OTRA VEZ AL CURANDERO
En las primeras 24 horas, el paciente dio los primeros síntomas de recuperación. Respondía preguntas, reconocía al padre y controlaba sus funciones fisiológicas. El doctor no se apartó del hospital más de dos horas, incluso en la madrugada. Como la mejoría era lenta, al tercer día se apareció el curandero en el hospital y aconsejó al padre que lo llevara de nuevo para la medicina tradicional.

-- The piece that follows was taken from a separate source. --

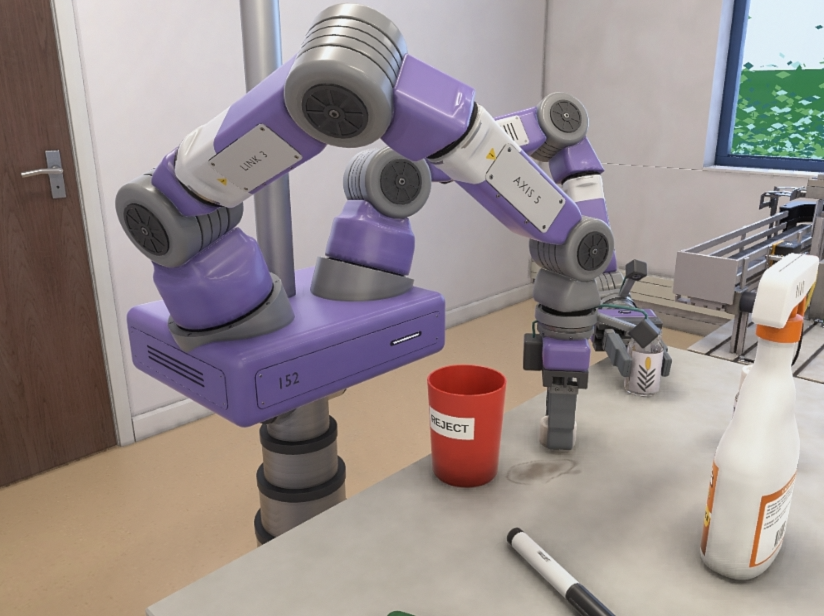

Por más argumentos expuestos por Javier, el padre regresó con el hijo a la curandería. Es tan fuerte y arraigada la fe en ella que rebasa cualquier estrategia de convencimiento. Dos días después el médico cruzó con el hombre en el pueblo. “Doctor, uno de los padres tiene que dar su corazón para salvarlo, según me dijo el curandero”, le comentó. Apenas oyó aquella monstruosidad, Javier le reiteró que la única solución era el hospital y luego trasladarlo a una unidad de cuidados intensivos —inexistente en el país— en las naciones fronterizas.
TARDE, MUY TARDELa muerte se le veía en la cara cuando arribó por segunda ocasión el adolescente al hospital. Otra vez el padre buscó al doctor antillano, pero ahora fue tarde, muy tarde. A las doce horas los esfuerzos por mantener con vida al adolescente se apagaron. “¿Doctor, le doy el corazón al curandero?”, seguía insistiendo el padre a esas alturas.
A pesar de los desvelos de Javier y la cooperación del resto de la brigada médica cubana, los ojos del joven se cerraron ante las miradas acongojadas de todos. Entonces, el padre reconoció la realidad que nunca asumió: “Debí dejarlo aquí hasta que consiguiera el dinero para trasladarlo a los cuidados intensivos”.
“Ni siquiera mi corazón lo salvaba”, apuntó con voz entrecortada nuestro galeno, quien jamás había visto morir en Cuba a nadie por falta de dinero, por la maldita curandería, por pura ignorancia, por la cruel impotencia de haber nacido allí, donde el principal derecho humano, la vida, parece solo eso, un derecho a decirlo, pero no a escribirlo, y mucho menos a disfrutarlo.
¿Cuánta tristeza y realidad detrás de este testimonio? ¿Condenarán alguna vez a los autores de tantas muertes como esta o incluso más desgarradoras? La humanidad parece detenida, por momentos, en el sálvense quien pueda y tenga dinero, aunque Cuba siga demostrando que el más importante de los derechos es salvar a los que no pueden ni tienen. ¿Será juzgada alguna vez la solidaridad y el amor?